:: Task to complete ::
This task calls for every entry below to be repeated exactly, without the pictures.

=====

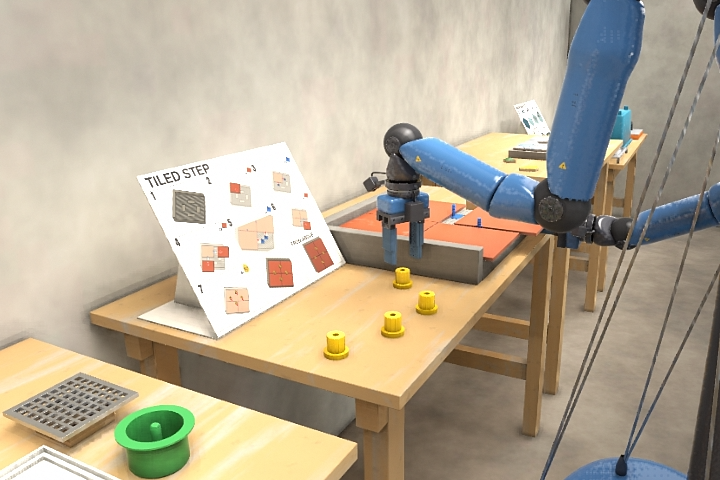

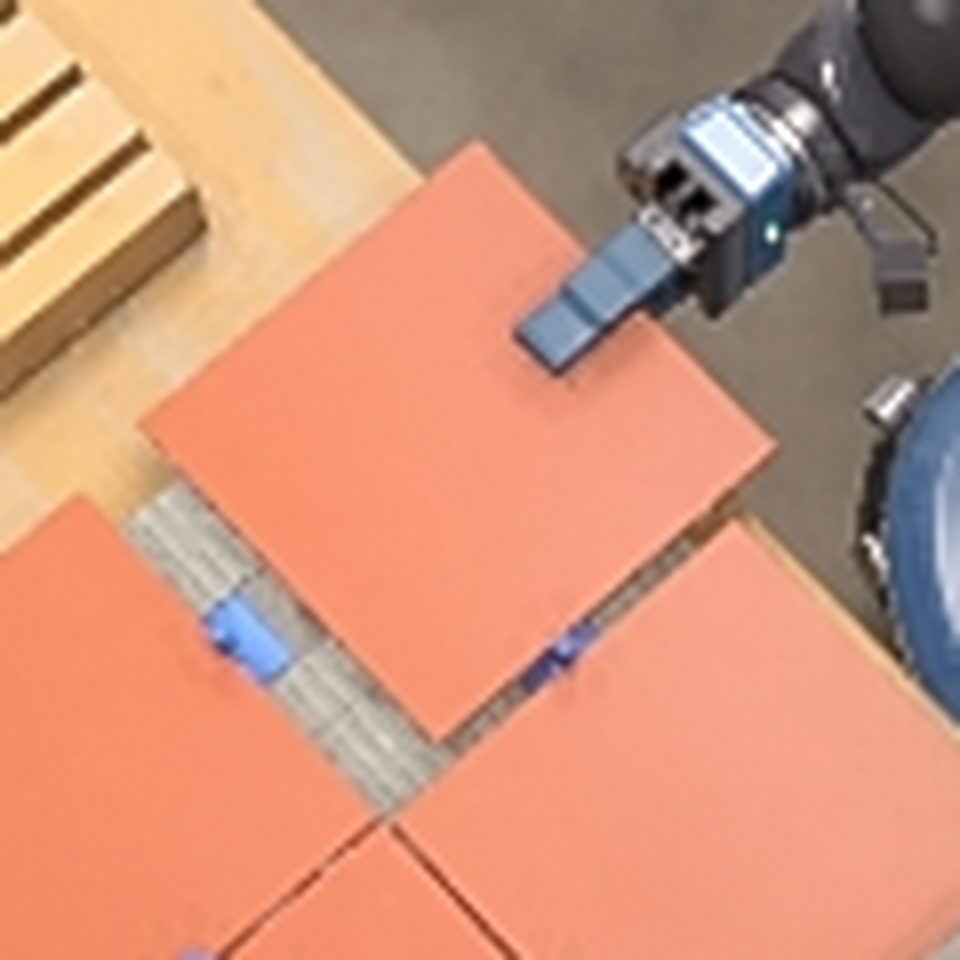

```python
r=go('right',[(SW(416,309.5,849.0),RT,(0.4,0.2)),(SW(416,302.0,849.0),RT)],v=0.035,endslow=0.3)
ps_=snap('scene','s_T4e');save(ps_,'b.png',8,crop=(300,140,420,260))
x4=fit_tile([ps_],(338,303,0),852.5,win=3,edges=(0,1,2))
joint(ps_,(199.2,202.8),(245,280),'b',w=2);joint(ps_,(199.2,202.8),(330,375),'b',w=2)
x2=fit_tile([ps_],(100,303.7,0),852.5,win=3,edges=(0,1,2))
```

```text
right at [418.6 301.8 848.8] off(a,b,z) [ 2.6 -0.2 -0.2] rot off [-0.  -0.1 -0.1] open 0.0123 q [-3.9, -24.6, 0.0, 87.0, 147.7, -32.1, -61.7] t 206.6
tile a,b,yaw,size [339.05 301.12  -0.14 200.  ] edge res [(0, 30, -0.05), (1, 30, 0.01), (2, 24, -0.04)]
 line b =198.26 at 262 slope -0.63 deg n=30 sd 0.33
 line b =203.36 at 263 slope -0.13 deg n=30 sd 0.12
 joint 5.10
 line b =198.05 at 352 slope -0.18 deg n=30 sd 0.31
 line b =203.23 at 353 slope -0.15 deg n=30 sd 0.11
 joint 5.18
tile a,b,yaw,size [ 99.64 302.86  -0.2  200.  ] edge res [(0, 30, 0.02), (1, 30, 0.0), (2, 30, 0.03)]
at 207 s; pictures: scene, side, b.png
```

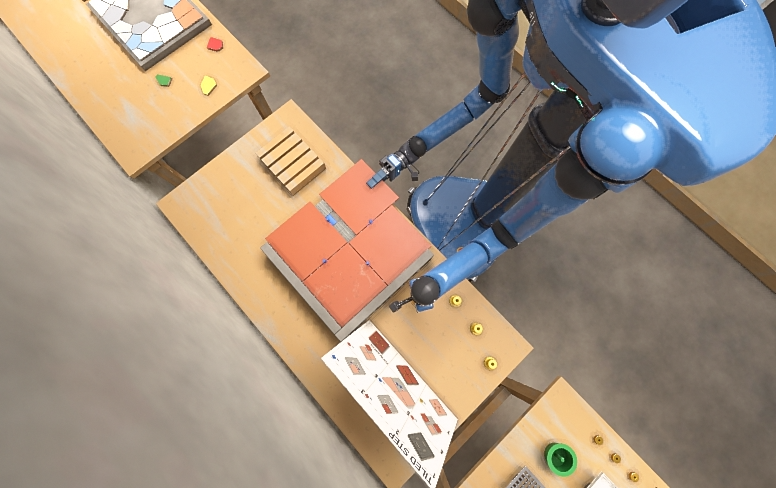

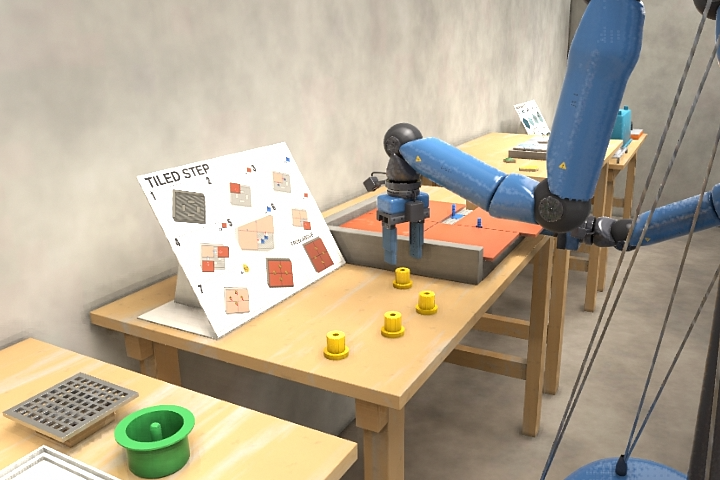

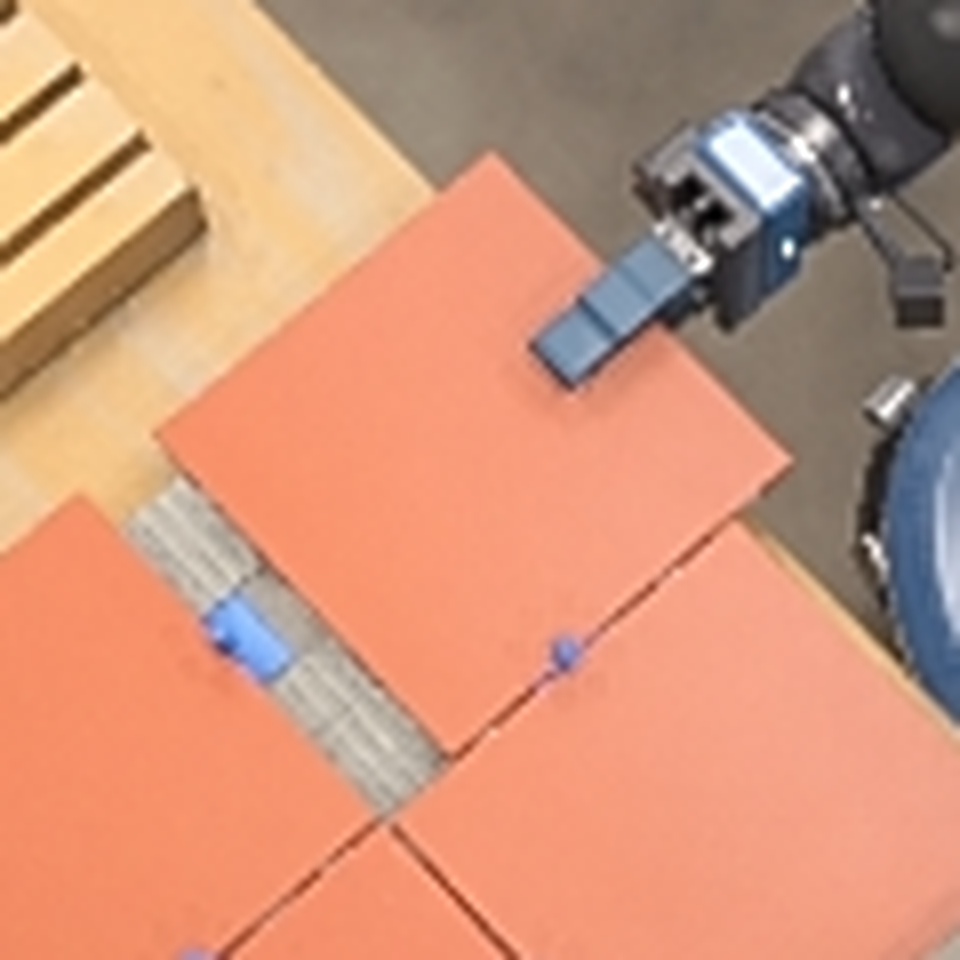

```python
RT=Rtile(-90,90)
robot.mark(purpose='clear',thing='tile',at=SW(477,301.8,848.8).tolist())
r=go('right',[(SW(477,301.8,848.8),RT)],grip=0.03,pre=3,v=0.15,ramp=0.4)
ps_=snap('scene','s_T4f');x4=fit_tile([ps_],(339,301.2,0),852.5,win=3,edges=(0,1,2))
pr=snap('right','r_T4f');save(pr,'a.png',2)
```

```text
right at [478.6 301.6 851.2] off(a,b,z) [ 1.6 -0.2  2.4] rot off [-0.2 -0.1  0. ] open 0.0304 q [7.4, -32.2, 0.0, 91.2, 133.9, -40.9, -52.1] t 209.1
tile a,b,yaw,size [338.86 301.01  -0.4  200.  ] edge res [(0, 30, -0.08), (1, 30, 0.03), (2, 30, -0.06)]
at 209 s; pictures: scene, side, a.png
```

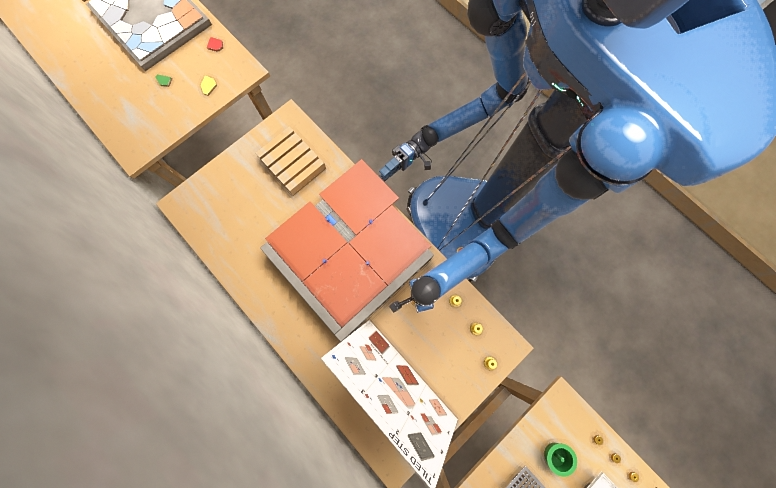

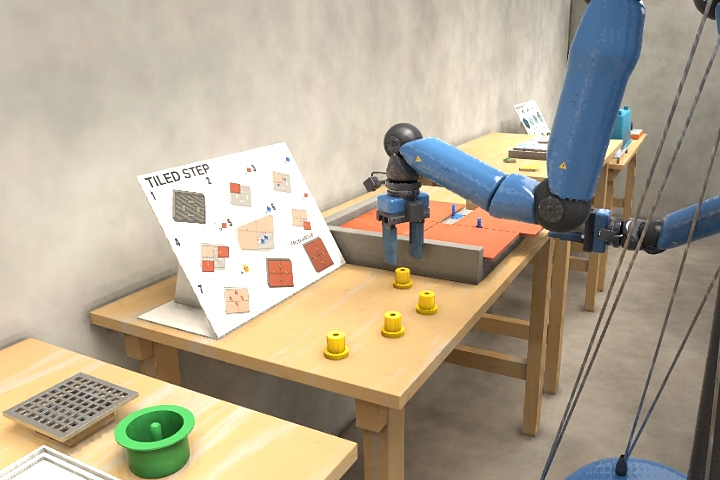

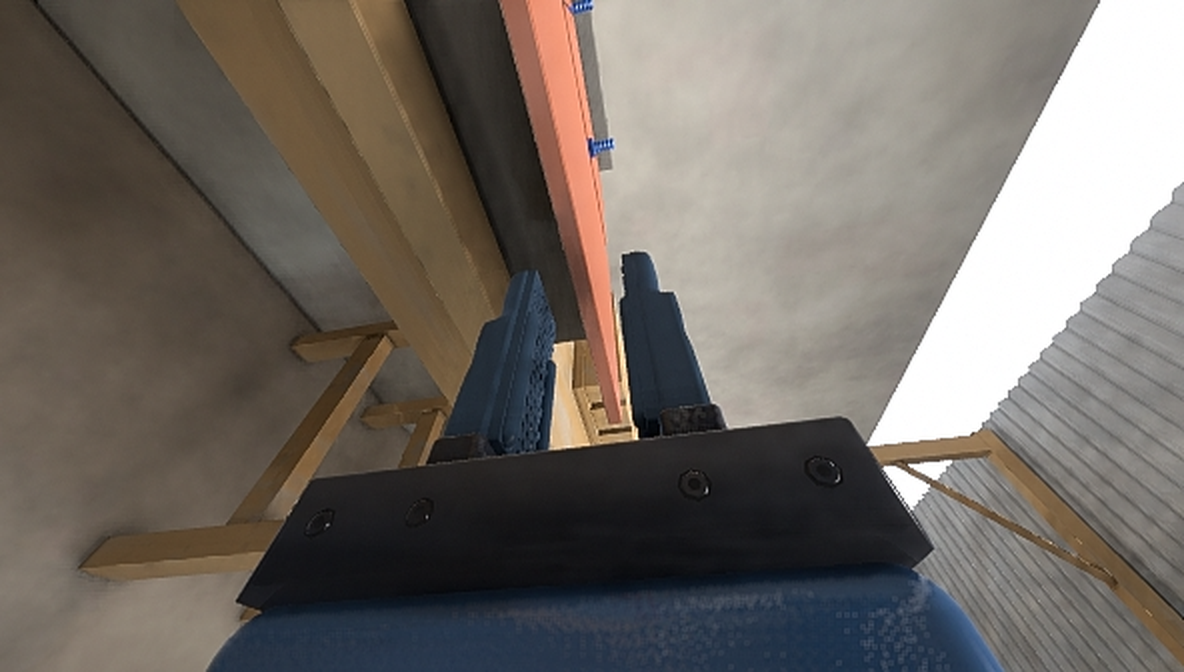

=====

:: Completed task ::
```python
r=go('right',[(SW(416,309.5,849.0),RT,(0.4,0.2)),(SW(416,302.0,849.0),RT)],v=0.035,endslow=0.3)
ps_=snap('scene','s_T4e');save(ps_,'b.png',8,crop=(300,140,420,260))
x4=fit_tile([ps_],(338,303,0),852.5,win=3,edges=(0,1,2))
joint(ps_,(199.2,202.8),(245,280),'b',w=2);joint(ps_,(199.2,202.8),(330,375),'b',w=2)
x2=fit_tile([ps_],(100,303.7,0),852.5,win=3,edges=(0,1,2))
```

```text
right at [418.6 301.8 848.8] off(a,b,z) [ 2.6 -0.2 -0.2] rot off [-0.  -0.1 -0.1] open 0.0123 q [-3.9, -24.6, 0.0, 87.0, 147.7, -32.1, -61.7] t 206.6
tile a,b,yaw,size [339.05 301.12  -0.14 200.  ] edge res [(0, 30, -0.05), (1, 30, 0.01), (2, 24, -0.04)]
 line b =198.26 at 262 slope -0.63 deg n=30 sd 0.33
 line b =203.36 at 263 slope -0.13 deg n=30 sd 0.12
 joint 5.10
 line b =198.05 at 352 slope -0.18 deg n=30 sd 0.31
 line b =203.23 at 353 slope -0.15 deg n=30 sd 0.11
 joint 5.18
tile a,b,yaw,size [ 99.64 302.86  -0.2  200.  ] edge res [(0, 30, 0.02), (1, 30, 0.0), (2, 30, 0.03)]
at 207 s; pictures: scene, side, b.png
```




```python
RT=Rtile(-90,90)
robot.mark(purpose='clear',thing='tile',at=SW(477,301.8,848.8).tolist())
r=go('right',[(SW(477,301.8,848.8),RT)],grip=0.03,pre=3,v=0.15,ramp=0.4)
ps_=snap('scene','s_T4f');x4=fit_tile([ps_],(339,301.2,0),852.5,win=3,edges=(0,1,2))
pr=snap('right','r_T4f');save(pr,'a.png',2)
```

```text
right at [478.6 301.6 851.2] off(a,b,z) [ 1.6 -0.2  2.4] rot off [-0.2 -0.1  0. ] open 0.0304 q [7.4, -32.2, 0.0, 91.2, 133.9, -40.9, -52.1] t 209.1
tile a,b,yaw,size [338.86 301.01  -0.4  200.  ] edge res [(0, 30, -0.08), (1, 30, 0.03), (2, 30, -0.06)]
at 209 s; pictures: scene, side, a.png
```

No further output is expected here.